Raj Trikkha, Research Intern, ICS
The rise in globalization and internationalization of trade has paved the way for e-commerce to expand from within nations to across the globe. This type of e-commerce is called cross-border e-commerce (CBE), wherein, products or services are sold to buyers overseas through e-commerce websites. The extent of globalization is such that the annual growth rate of CBE, which is 17%, has surpassed the growth rate of overall B2C e-commerce, which stands at 12%.
Cross-border e-commerce in China began in 1998 with a few foreign trading companies tapping into the latest internet technology to carry out their sale activities. The year 1999 marked the birth of the company which changed the face of Chinese e-commerce. Alibaba.com, established by Jack Ma started out as a B2B portal that facilitated between local factories and overseas companies. In the mid-2000s, as more Chinese people went to foreign nations for work or studies, a new profession emerged, called DaiGou (代购). DaiGou refers to transactions where Chinese nationals who reside abroad sell foreign products to people in China with a little markup. They used various platforms like Taobao.com and WeChat. DaiGous for a long time filled the demand gap and still continue to conduct purchases online.
Since these types of transactions started to gain popularity and demand, companies like YMatou.com entered this market in 2009. CBE in China started to grow remarkably from 2013. This happened due to the vast acceptance and usage of smartphones. This made it easier for companies to reach consumers and for the consumers to avail their services. Between 2014 and 2015, over 5000 CBE startups were established in China involving Kaola.com and Vip.com. Today, the biggest e-commerce market in the world, China, has $34 billion worth of purchases in the CBE market (as of 2020). Though, in comparison with the U.S. (34 percent) and U.K. (45 percent), it consists of a mere 1.53 percent of its total e-commerce sales. This implies that there is still a lot of potential for the CBE market to grow in China.

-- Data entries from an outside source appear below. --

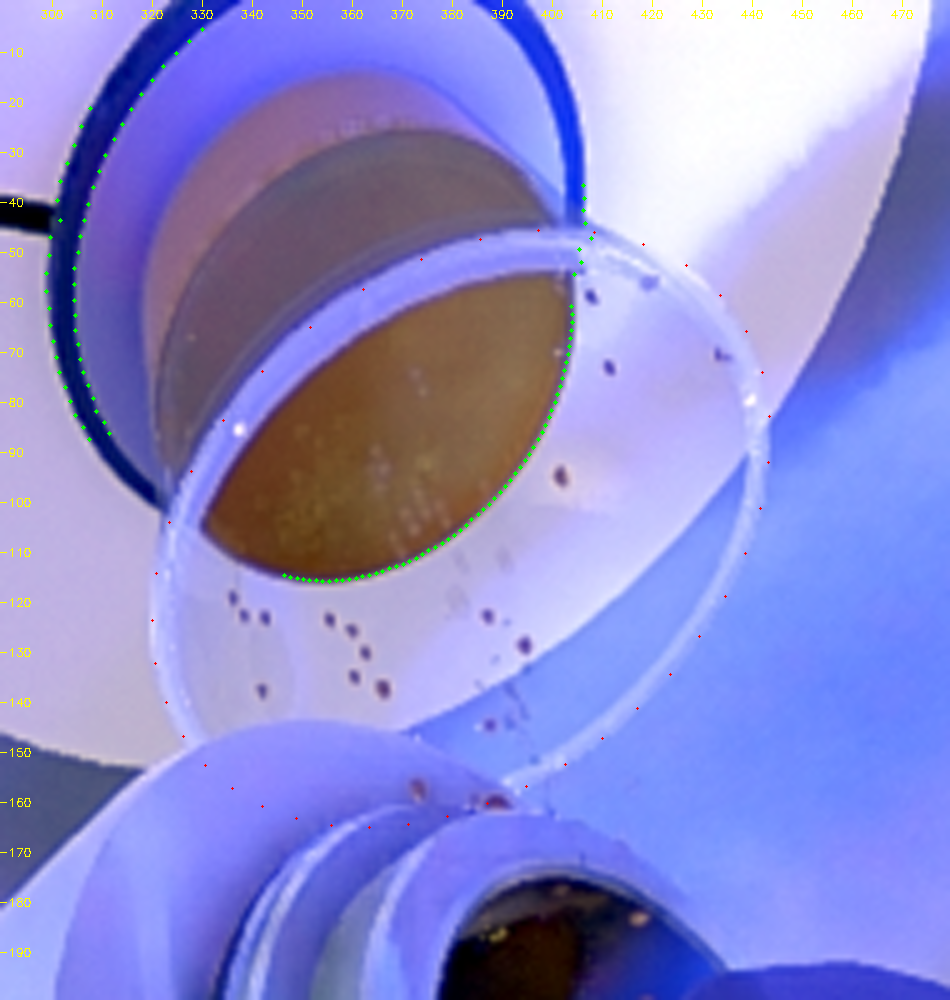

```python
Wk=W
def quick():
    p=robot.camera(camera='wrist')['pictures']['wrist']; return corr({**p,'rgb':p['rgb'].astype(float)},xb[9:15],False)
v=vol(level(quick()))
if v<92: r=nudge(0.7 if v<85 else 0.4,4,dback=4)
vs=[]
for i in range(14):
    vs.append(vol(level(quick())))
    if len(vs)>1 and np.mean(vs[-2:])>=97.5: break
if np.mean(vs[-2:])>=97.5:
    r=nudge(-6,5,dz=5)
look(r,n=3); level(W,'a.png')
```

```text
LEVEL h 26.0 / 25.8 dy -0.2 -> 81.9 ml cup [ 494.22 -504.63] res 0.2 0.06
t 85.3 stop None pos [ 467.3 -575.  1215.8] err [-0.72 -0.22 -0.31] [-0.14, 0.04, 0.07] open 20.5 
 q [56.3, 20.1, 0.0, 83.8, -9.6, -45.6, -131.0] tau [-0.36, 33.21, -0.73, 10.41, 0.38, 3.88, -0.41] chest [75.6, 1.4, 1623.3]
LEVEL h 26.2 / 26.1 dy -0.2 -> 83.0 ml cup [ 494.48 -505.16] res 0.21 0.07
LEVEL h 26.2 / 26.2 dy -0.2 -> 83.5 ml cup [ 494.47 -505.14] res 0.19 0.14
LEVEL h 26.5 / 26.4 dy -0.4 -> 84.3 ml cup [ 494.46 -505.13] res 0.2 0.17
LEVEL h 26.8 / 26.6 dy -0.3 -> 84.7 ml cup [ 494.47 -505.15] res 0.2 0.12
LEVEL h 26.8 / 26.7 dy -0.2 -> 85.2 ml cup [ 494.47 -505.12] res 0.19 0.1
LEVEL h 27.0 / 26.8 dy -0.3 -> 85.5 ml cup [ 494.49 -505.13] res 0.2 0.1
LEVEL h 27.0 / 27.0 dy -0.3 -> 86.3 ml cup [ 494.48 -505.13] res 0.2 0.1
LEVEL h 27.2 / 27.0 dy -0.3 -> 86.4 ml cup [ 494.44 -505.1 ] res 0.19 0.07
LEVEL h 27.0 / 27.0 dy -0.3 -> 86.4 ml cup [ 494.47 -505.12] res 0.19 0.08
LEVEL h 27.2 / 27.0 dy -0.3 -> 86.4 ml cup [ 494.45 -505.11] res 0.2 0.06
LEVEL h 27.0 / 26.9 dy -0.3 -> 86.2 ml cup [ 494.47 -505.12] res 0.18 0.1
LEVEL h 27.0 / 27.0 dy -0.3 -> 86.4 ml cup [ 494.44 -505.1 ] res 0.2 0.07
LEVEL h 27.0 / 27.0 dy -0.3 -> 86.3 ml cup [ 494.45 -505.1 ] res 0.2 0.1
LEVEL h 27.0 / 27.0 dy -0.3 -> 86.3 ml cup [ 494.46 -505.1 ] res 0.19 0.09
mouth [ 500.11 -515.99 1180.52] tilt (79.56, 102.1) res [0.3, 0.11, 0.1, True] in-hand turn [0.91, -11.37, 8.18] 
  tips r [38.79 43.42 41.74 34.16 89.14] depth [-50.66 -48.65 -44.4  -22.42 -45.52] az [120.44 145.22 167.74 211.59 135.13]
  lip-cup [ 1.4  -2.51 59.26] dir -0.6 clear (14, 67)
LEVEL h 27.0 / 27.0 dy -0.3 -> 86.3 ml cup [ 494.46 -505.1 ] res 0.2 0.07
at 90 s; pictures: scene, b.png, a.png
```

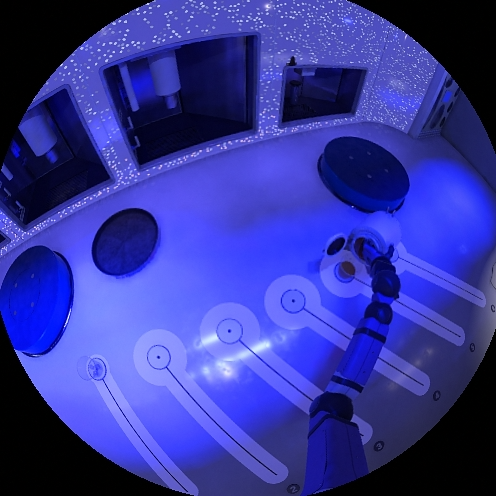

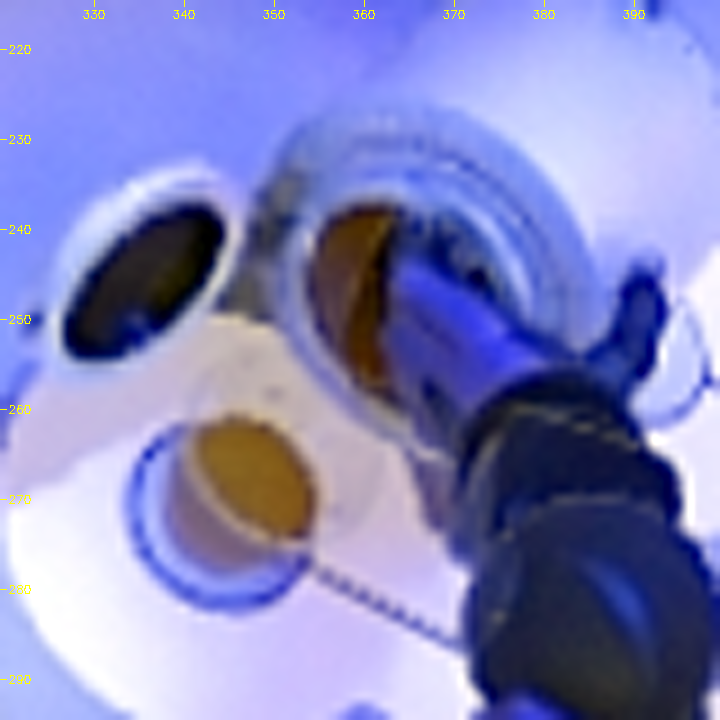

Although the market was growing and becoming an essential part of the technology-driven economy, the sustainable development of the industry required the supervision of laws and support of policies. Thus, starting from 2007, various government agencies released policies and recommendations to promote CBE in China. Subsequently, in 2014, China through the General Administration of Customs issued a new set of regulations pertaining to CBE. This was the first time that China officially accepted the CBE model. This opened up many opportunities for foreign firms wanting to sell their goods in China. As a result of increasing online sales by retailers, recent modifications in the CBE regulations were introduced on 1 January, 2019, to make them more robust.
These schemes eased the process to a huge extent. Among many things, they lowered down the labour and logistics costs, streamlined the product return process, and announced the establishment of 46 additional cross-border e-commerce comprehensive pilot zones. Streamlining the return process enabled companies to ship goods in bulk to Chinese warehouses even before selling them to the customers, while more pilot zones meant that companies will have more areas where favourable tax rates are levied.

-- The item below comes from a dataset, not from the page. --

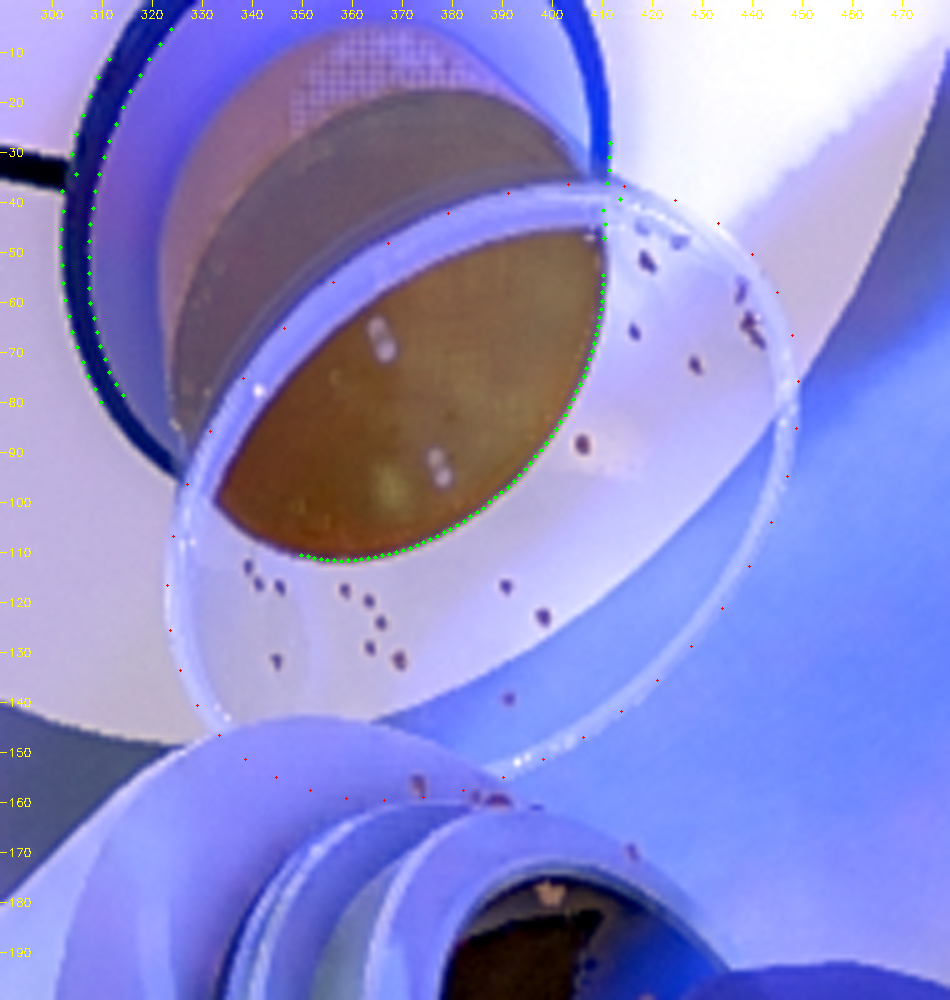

The new policies have had a positive impact on the industry. The first three quarters of 2020, show an increase in CBE retail imports by more than 17 percent year-on-year, according to customs data. Cross-border e-commerce in China is growing at a fast pace. Even during the pandemic era, the CBE sector in China brought 31.1 percent of its foreign trade. CBE has become an essential aspect of China’s foreign trade. In 2020, over 10,000 traditional foreign firms went online for the first time. Many experts believe that CBE will continue to thrust the foreign trade in China as the market is still less-tapped and the policy incentives are yet to be yielded.